Transcriptional induction of ribozyme-terminated RNA and synthetic A tail rescue. (A) Primer extension analysis for GFP RNA in strains transformed with GAL1 promoter-driven GFP at time points after transcriptional induction. 3′ ends were directed either by a GAL1 polyadenylation signal (GALGFP pA), ribozyme (GALGFP RZ), or synthetic A tail (GALGFP A75 RZ). Constructs were introduced into yeast on 2μ high-copy plasmids. Primer extension for U2 snRNA is also shown. Time 0 represents uninduced cells. (B) FISH analysis for GFP RNA at time points after transcriptional induction.

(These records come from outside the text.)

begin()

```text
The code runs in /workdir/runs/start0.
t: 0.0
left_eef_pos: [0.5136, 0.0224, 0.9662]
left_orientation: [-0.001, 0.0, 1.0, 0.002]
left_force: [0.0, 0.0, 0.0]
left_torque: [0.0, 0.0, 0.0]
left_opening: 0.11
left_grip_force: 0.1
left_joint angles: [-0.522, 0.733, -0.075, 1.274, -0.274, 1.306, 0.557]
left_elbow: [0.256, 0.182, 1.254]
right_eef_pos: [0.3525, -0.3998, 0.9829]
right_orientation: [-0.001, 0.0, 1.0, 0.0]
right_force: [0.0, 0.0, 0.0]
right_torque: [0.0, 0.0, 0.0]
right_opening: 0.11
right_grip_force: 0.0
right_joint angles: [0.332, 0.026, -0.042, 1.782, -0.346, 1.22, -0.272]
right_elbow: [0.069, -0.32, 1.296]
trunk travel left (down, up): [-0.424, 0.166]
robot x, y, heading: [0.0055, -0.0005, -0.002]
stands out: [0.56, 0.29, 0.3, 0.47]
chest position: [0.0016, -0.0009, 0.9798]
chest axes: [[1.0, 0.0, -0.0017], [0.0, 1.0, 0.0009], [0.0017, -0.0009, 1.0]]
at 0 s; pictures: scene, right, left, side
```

Export of a synthetic A tail-containing RNA in 3′ end formation mutant strains. (A) FISH for GFP RNA in strains temperature sensitive for polyA polymerase (pap1-1) or a cleavage factor (rna15-2) transformed with the GAL1 promoter-driven constructs described in Figure 6. Cultures at 25°C were temperature shifted to 37°C with superheated media containing galactose for 40 min prior to fixation and FISH analysis. Uninduced cells (time 0) for GALGFP pA are also shown. (B) FISH analysis for GFP RNA in the wild-type W303 strain and a strain deleted for the nucleoporin Rip1p using the TDH3 promoter-driven constructs. Cultures at 30°C were temperature shifted to 42°C for 30 min prior to fixation and FISH analysis. The exposure time in B is one-eighth typical exposure times to accommodate the strong nuclear accumulation in the ΔRip1 strain.

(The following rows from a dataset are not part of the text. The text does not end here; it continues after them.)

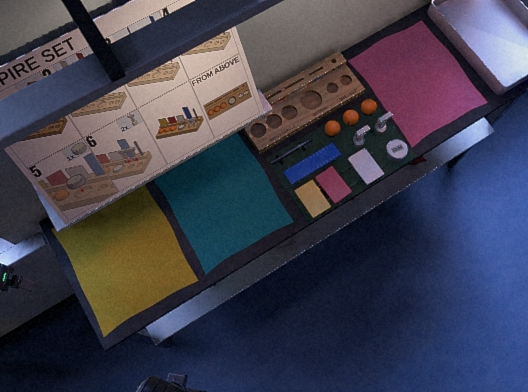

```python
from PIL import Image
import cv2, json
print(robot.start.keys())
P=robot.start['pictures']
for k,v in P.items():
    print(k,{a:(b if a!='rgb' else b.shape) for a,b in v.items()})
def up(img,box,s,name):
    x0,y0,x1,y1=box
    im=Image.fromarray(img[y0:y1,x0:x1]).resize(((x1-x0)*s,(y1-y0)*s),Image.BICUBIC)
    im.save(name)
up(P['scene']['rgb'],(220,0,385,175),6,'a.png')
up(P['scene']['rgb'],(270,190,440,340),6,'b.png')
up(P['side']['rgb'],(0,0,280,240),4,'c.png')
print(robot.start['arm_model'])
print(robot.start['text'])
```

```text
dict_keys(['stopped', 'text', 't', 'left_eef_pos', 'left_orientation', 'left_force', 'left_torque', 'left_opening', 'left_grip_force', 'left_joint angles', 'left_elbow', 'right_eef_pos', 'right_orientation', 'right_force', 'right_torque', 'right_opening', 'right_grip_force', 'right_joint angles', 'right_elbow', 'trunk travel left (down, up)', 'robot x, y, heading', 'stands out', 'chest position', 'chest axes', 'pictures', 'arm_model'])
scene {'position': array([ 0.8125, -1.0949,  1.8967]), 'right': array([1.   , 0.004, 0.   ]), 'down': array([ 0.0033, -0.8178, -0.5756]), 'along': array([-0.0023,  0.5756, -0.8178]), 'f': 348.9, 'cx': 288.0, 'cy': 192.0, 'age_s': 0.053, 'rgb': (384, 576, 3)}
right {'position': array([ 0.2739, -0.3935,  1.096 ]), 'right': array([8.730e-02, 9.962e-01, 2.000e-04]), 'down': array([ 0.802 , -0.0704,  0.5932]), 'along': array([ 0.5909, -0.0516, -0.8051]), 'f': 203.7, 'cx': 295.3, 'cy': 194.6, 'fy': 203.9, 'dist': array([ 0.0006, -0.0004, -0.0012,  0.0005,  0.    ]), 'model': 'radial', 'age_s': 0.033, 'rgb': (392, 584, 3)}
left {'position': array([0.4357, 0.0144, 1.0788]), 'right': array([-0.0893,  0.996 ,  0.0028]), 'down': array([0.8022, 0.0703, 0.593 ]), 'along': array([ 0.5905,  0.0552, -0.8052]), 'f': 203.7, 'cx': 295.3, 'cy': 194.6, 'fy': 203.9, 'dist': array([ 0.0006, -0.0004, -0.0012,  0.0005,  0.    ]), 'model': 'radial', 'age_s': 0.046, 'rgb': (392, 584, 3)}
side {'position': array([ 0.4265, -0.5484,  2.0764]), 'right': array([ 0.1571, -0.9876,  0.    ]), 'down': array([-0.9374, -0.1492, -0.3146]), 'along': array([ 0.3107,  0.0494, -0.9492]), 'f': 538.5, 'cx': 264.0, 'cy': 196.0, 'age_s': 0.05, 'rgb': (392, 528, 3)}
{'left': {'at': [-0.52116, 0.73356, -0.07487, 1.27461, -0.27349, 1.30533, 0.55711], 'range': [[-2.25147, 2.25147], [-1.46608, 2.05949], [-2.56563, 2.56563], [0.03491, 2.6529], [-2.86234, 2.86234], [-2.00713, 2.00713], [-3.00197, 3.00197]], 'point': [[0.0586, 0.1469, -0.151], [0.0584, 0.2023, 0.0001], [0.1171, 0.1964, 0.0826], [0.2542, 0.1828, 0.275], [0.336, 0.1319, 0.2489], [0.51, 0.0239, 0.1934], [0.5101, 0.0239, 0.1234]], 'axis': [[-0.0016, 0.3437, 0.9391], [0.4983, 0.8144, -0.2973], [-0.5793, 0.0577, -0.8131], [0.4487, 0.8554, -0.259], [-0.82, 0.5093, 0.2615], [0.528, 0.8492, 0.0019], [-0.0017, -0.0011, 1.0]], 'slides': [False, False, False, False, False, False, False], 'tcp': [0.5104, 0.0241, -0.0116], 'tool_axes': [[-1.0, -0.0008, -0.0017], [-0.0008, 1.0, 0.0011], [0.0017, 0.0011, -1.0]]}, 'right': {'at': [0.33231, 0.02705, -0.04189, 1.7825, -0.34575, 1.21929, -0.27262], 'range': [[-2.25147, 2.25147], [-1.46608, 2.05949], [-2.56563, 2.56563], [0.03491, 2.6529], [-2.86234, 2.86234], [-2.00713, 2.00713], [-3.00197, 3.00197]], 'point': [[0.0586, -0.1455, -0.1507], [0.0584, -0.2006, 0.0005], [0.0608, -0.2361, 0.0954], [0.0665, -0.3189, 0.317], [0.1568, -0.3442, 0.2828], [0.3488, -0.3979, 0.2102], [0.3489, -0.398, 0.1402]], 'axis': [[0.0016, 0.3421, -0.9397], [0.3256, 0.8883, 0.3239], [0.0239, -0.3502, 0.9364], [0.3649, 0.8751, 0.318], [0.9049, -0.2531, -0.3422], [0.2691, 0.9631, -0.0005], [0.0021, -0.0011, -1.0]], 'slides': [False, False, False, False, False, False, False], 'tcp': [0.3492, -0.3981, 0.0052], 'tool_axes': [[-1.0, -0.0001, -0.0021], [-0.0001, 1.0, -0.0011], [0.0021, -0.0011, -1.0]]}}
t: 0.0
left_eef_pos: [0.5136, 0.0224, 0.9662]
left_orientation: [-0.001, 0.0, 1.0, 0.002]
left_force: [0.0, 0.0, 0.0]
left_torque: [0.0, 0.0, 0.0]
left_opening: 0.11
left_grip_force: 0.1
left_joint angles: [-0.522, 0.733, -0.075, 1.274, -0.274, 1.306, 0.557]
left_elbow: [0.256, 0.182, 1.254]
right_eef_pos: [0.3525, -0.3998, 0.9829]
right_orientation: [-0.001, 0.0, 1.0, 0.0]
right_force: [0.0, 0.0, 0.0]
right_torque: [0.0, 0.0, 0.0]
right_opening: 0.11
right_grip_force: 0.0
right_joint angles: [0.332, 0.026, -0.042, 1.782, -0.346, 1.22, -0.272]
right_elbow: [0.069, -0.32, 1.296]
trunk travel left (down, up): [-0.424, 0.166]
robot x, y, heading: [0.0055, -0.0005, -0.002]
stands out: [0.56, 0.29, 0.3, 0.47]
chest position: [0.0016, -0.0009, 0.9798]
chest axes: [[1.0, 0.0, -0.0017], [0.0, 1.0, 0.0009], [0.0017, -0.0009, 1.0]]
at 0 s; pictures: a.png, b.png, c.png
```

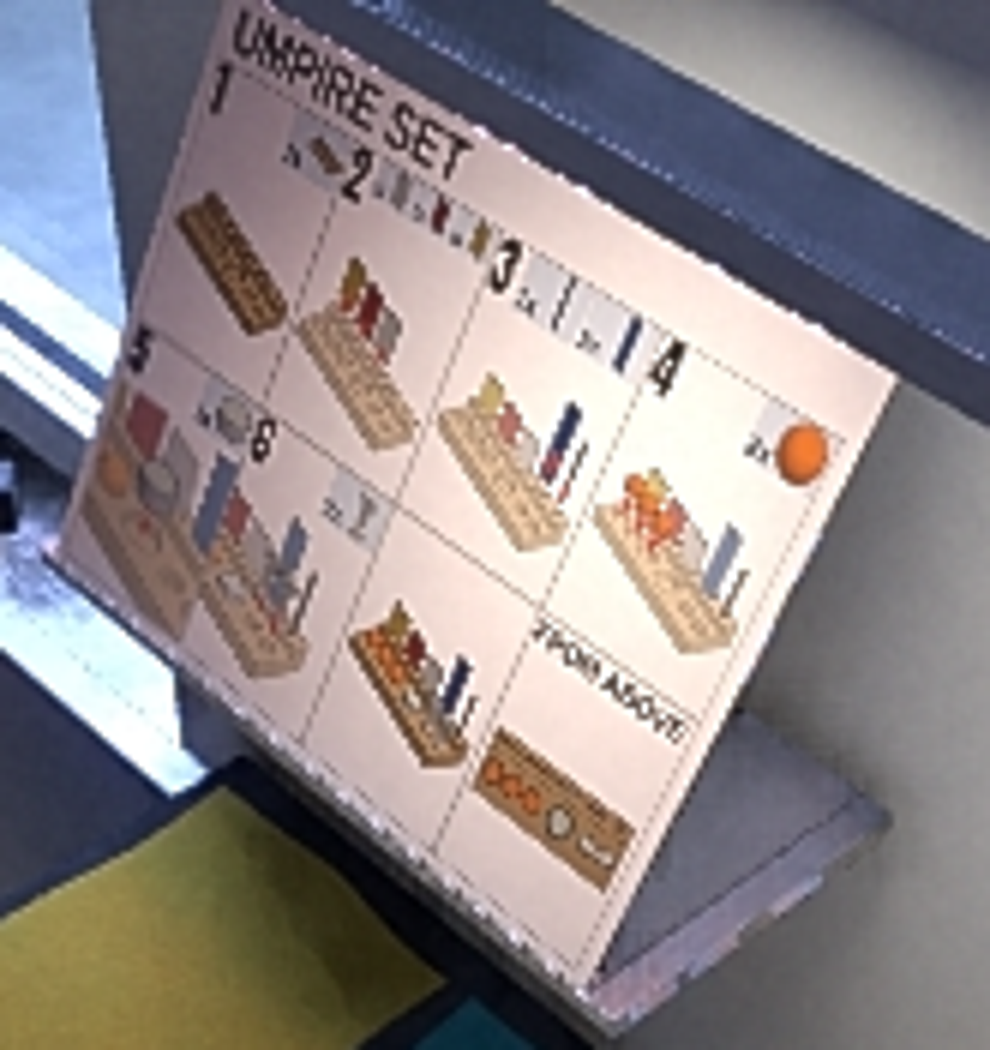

Pab1p association is restored by a synthetic A tail. (A) Primer extension analysis for GFP RNA after α-V5 immunoprecipitation (IP) from extracts of transformed CBP20 or PAB1 V5 epitope-tagged strains. Primer extension for U2 snRNA is also shown. Input RNA from 1/100th of the extract used for IP is shown on the left. Only a typical input is shown as the levels of GFP pA, GFP RZ, and GFP A75 RZ were unaffected in these strains (data not shown). Primer extension after IP from the tagged extracts, and from untagged W303 extract from GFP pA transformed cells, is shown on the right. (B) Quantitation of the amounts of GFP pA, GFP RZ, and GFP A75 RZ coimmunoprecipitated with Cbp20V5p and Pab1V5p. The GFP/U2 ratios in the IPs were divided by the GFP/U2 ratios in the inputs, and the value for GFP pA was normalized to 1.0. Results from three independent experiments (expt) for CBP20V5 and two independent experiments for PAB1V5 are shown, as indicated.